Sexuality Happens

Lost

I can’t remember where I read it…but someone the other day said something about the long it is that you don’t have job, the harder it is to get one.  It’s hard to wake up in the morning to sit at the computer sending out dozens of resumes and cover letters in hopes that SOMEONE responds. 

It’s not worth it to put on clothes somedays.  I was doing so good about going to the gym, but my knees have been really hurting lately, so I’m not being as good about that.  There are days, like Sunday, where I sleep till 3 or 4pm, and then sit naked on my couch…reading/writing/watching Buffy and/or crime shows. I have no motivation.

I was in a car accident last Friday, on the way to a job interview for a receptionist position.  I was late. I think the interview went well anyways.  It pays less than I’ve made in two years, starts at 8am, and would be boring.  The woman who interviewed me repeatedly told me how overqualified I am for this position.  I told her I knew.  But I am praying I get it (I find out Thursday or Friday), because it comes with insurance, and because it’s a job.  On my way out, I was pooped on by a bird.

I had my car towed, and picked up a rental.  $500 deductible and further increase in insurance that I can’t afford. I can’t afford to pay my rent…how am I supposed to pay for this?  I then applied at a local 50′s themed diner. I have been explicitly told by my doctor that under no circumstances am I allowed to work a job where I’m on my feet for more than 20-30 minutes at a time (hence not applying for retail or waiting jobs). I gave up. I need the money.  They called me to schedule an interview for Saturday morning at 8:30am.  In the morning. After the championship bout and after party. I said yes.

I went home. It was so hard to do anything…and a few hours later, I had to get dressed for derby.  It was so hard to put on a cute yet ridiculous outfit. To do my make-up and hair. To sit in the traffic on the freeway, trying to pump myself up for the game.  After the game, I left the after party early, using the excuse of my interview. But really, my legs hurt so much in general, and my entire body hurt from the accident.  And I felt angry and upset and lost, and like I was viewing my life from someone else’s eyes.

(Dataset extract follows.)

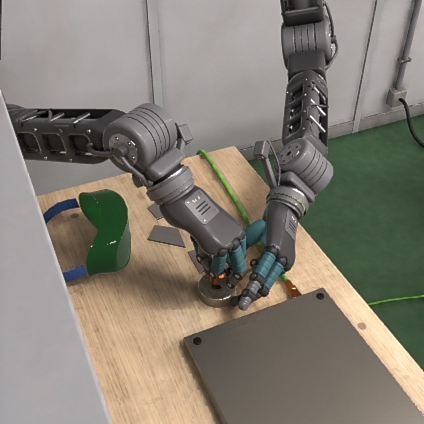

I got the waiting job. I’m supposed to start training at 3pm on the 28th. I would start this job knowing that everyday I worked, I would go home in pain. And would be icing my knees after every shift, and when I woke up every morning.  And knowing that I would probably only be able to work a month, two at tops, before the pain became too much, and I just couldn’t do it anymore. It’s a fun restaurant, yes. Best I could hope for waiting tables (tattoos ok, they might let me re-dye my hair to red, etc), but it would be VERY short term. And no insurance.  I’m hoping the other job calls me this week to off the the position.  I need one or the other badly.

I feel like I’m giving up. I feel myself sliding back into the depression that almost consumed me and tried to take my life my first year of college. I need a hand to grab me.

I have no more energy. I barely want to write for this blog anymore (sometimes), and for the last two years, this blog has been the love of my life.  I just want to sleep. And sleep.  I pet my cats sometimes. I look at boxes that need to be emptied, laundry that needs to be done, dishes that need to be washed.  And I just don’t care anymore. I feel so far gone that it doesn’t matter what I wear, or what I eat, or if I even wake up.

This isn’t a pity post.  Thank you all for your wonderful comments each and everyday. I don’t need to be told to “hold on.” I’m not going to do anything.  I just.

I need…something. I need money, I need my car back, I need a job, I need knee replacements, yes.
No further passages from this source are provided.